31 According to the case-law of the Court of Justice, revision is not a form of appeal, but a special form of action `that allows an applicant to call in question the authority of res judicata attaching to a final judgment on the basis of the findings of fact relied upon by the court; [r]evision presupposes the discovery of elements of a factual nature which existed prior to the judgment and which were unknown at that time to the court which delivered it as well as to the party applying for revision and which, had the court been able to take them into consideration, could have led it to a different determination of the proceedings.' (14)
32 Although the appellant emphasises the special nature of the document, namely the special position and role of its author, and also the detailed analysis and the conclusion drawn therein, that does not justify rescinding the authority of res judicata acquired by the judgment.
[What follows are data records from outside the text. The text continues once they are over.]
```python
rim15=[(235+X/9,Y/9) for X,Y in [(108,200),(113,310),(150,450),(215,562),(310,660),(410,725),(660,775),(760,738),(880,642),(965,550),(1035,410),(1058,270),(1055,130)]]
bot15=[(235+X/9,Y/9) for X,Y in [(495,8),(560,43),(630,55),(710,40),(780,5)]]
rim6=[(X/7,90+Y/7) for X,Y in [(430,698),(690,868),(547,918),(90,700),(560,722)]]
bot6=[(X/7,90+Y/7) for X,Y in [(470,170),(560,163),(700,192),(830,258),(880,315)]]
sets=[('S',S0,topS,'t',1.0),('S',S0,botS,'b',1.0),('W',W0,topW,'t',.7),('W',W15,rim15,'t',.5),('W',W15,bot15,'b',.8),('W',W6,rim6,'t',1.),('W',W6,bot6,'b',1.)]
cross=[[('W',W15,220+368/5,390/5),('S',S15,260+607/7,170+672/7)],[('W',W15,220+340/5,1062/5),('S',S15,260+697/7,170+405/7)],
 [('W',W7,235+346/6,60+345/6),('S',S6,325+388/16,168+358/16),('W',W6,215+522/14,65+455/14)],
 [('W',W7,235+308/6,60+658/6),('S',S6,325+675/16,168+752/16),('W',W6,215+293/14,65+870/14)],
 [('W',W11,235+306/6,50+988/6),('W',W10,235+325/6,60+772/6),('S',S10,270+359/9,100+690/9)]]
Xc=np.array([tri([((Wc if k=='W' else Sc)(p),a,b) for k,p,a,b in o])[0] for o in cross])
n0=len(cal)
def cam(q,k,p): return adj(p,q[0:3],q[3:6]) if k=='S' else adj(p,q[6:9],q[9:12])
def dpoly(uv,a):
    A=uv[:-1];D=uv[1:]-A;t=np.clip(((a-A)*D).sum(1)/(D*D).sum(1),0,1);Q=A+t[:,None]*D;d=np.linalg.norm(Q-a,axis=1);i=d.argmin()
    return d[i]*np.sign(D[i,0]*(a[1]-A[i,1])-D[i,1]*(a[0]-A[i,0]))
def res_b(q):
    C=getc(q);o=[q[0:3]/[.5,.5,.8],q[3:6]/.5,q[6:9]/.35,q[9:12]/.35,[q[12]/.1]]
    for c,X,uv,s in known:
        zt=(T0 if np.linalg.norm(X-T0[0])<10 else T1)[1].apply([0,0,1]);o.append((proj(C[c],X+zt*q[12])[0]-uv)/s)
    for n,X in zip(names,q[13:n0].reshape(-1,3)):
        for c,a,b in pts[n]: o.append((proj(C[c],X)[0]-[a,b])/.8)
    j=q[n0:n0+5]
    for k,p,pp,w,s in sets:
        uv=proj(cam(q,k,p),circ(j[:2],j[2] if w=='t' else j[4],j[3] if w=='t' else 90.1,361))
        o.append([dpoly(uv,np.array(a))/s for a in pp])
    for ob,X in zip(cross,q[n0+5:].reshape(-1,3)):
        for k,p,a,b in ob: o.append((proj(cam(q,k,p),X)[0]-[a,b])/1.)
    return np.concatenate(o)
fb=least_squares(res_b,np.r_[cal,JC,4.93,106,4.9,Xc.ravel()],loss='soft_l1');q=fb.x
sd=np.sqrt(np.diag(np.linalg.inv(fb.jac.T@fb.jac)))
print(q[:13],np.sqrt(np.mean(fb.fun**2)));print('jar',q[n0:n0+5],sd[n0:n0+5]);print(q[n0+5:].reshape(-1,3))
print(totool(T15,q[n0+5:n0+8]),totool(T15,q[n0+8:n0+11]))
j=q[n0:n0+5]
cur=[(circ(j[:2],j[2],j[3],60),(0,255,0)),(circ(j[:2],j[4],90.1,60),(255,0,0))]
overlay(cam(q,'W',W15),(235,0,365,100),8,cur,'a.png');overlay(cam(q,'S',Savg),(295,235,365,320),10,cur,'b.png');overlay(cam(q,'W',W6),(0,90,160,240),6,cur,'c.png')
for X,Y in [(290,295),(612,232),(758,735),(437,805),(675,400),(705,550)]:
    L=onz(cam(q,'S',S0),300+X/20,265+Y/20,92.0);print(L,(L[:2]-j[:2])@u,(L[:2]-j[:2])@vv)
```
Nor does the fact that the content of the letter has not so far been challenged.
33 The appellant himself states that the matters dealt with in the letter are not in themselves new. In invoking the points raised in order to invalidate the Parliament's findings and to prove that the accusations are unfounded, the appellant is relying, as he himself concedes, on assertions. That is not in itself sufficient, however, to rescind the authority of res judicata acquired by an existing judgment. On the contrary, those assertion must be substantiated.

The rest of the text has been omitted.